Envision the very slipperly slope we tread with this one, with the pharmaceutical companies wringing their hands and drooling at the mere prospect. Recall how often we talk about inflammation as a contributor to just about every chronic disease known to man. So is it any big shocker when a drug designed to lower one pathway of inflammation lowers the risk of one of these chronic diseases? Of course not. And recall also that there are literally hundreds of natural ways to lower your overall inflammatory burden without drugs...
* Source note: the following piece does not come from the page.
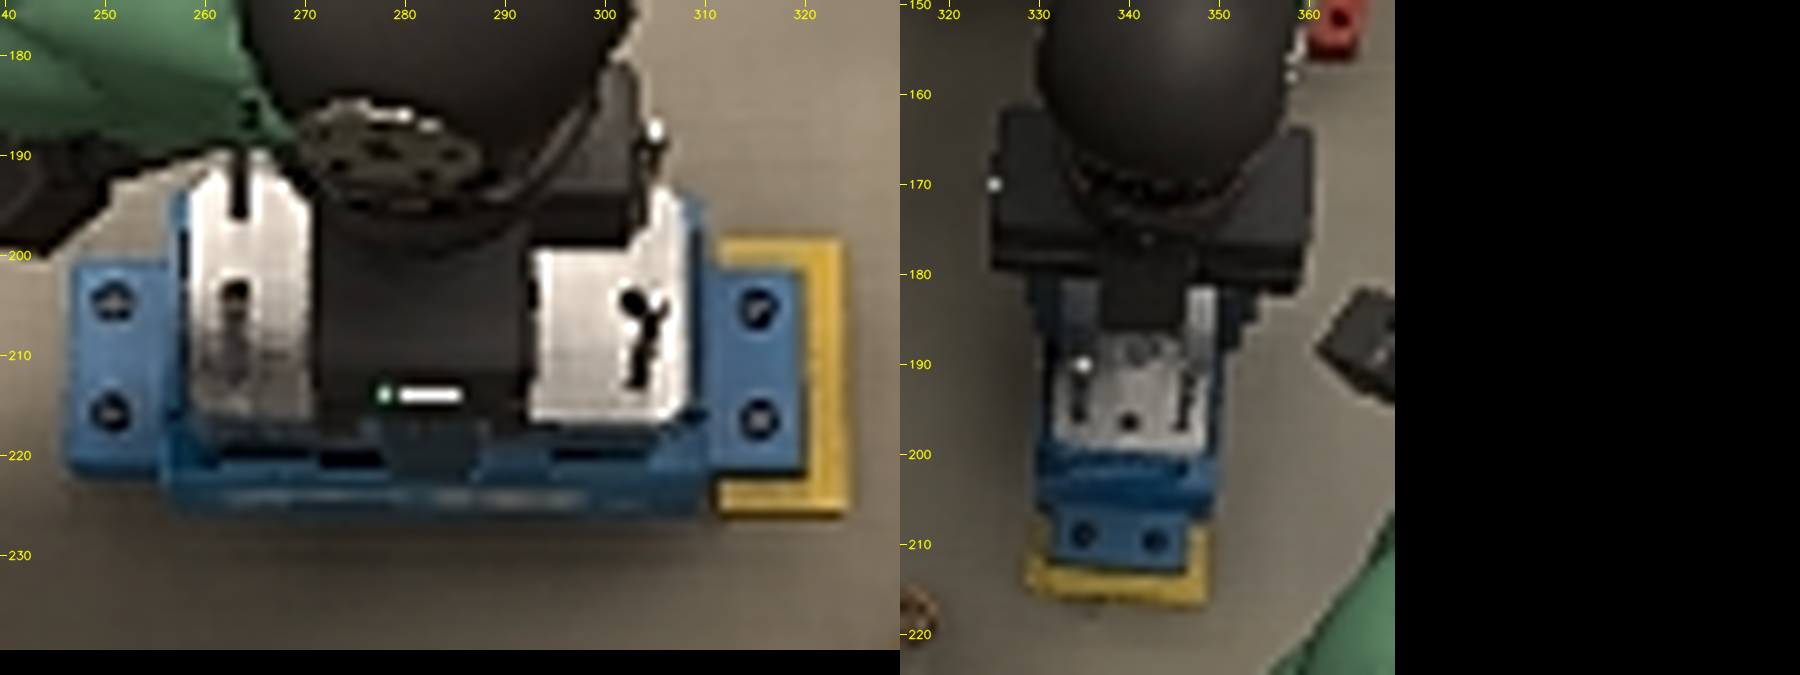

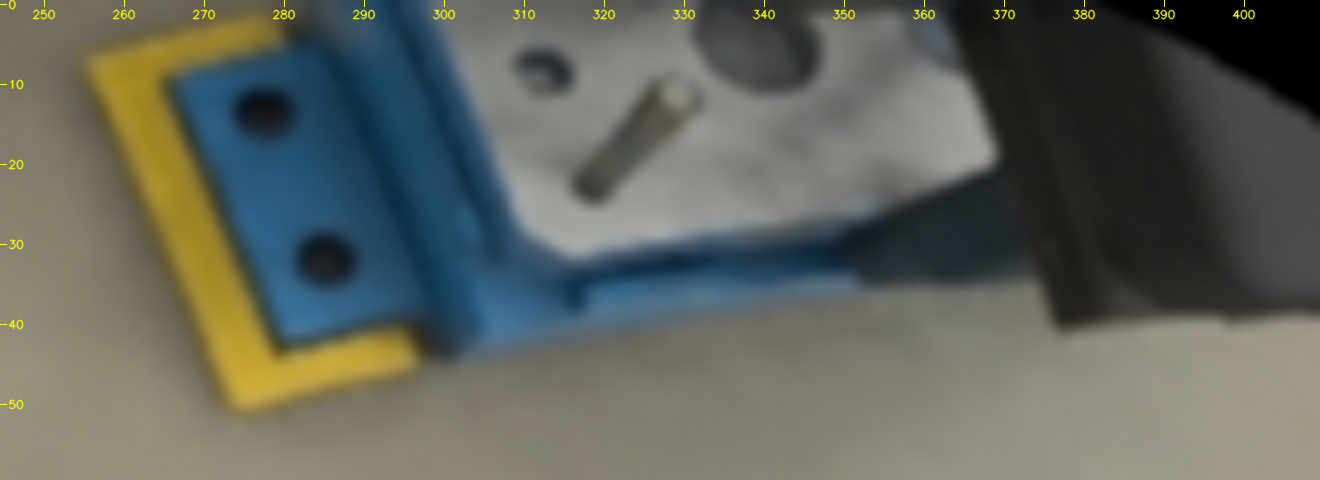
American Cancer Society Science Writers Seminar Cyclooxygenase inhibitors may not only have the potential to reduce precancerous colon polyps, they may also play a role in slowing the development of many other cancers, according to a presentation Tuesday at the American Cancer Society Science Writers Seminar. Dr. Ernest Hawk of the National Cancer Institute in Bethesda, Maryland said it may be possible to intervene at every stage, from pre-invasive lesions to advanced cancers, in a broad range of organs. "Cyclooxygenase-2 appears to be overexpressed, and appears to correlate very tightly with carcinogenesis in a number of target organs — really, most every target organ we've seen so far: head and neck cancer, bladder cancer, colon cancer, pancreatic, breast, prostate," Dr. Hawk said. "And I'll note that there is additional work suggesting that overexpression exists among almost every other tumor, in both animal models as well as [in] human settings." According to Dr. Hawk, more than a half-dozen COX-2 inhibitors are currently under investigation for anticancer effects. Expanded studies of the most well-developed COX-2 inhibitor, celecoxib, are being performed by the National Cancer Institute and the pharmaceutical manufacturer Pharmacia, he said. "We have a trial here that will look at tackling cyclooxygenase at an earlier step in familial adenomatous polyposis patients...before the flagrant phenotypic manifestation of hundreds of adenomas in the colon," he explained. "We're going to see if we can use this drug to delay phenotypic expression, and so, thereby, potentially...delay the time of surgery so that these children and young adults could live with their colons for a longer period of time." Dr. Hawk said that researchers are also excited by animal and laboratory studies indicating synergistic effects of COX inhibitors with statins and other agents, which might provide stronger anticancer effects while preventing serious side effects.

Alzheimer's Disease Linked to Proteins Associated With Aging

We have mentioned numerous times the link between inflammation and AD. This study provides further evidence that inflammation plays a key role in development of this disease. Aluminum has been implicated via its displacement of zinc in anti-inflammatory enzymes that protect the delicate brain tissue. Wheat allergy has been implicated via the systemic upregulation of the immune system leading to damage in the brain. As more evidence arises, we will hopefully begin to view AD as a disease of lifestyle that can be modified just like any other.

Trends in Neurosciences Alzheimer's disease may be caused by inflammatory processes associated with aging, not by plaque-like deposits in the brain, researchers say. Scientists from the University of Southern California in Los Angeles and Northwestern University in Evanston, Illinois, said their findings, published this week in the journal Trends in Neurosciences, still lay the blame for Alzheimer's disease on amyloid beta, but trace the basic cause of the disease to the formation of toxic proteins rather than the build-up of plaque and tangles. "We were able to identify in laboratory test tubes a new kind of toxic activity that is implicated as a root cause of Alzheimer's," Dr. Caleb Finch, director of the Neurogerontology Division at the USC Andrus Center's Gerontology Research Institute. The researchers discovered a novel form of wadded-up amyloid called "amyloid b-derived diffusible ligands" — ADDLs or "addles" for short — that form in the presence of certain inflammatory proteins in the brain.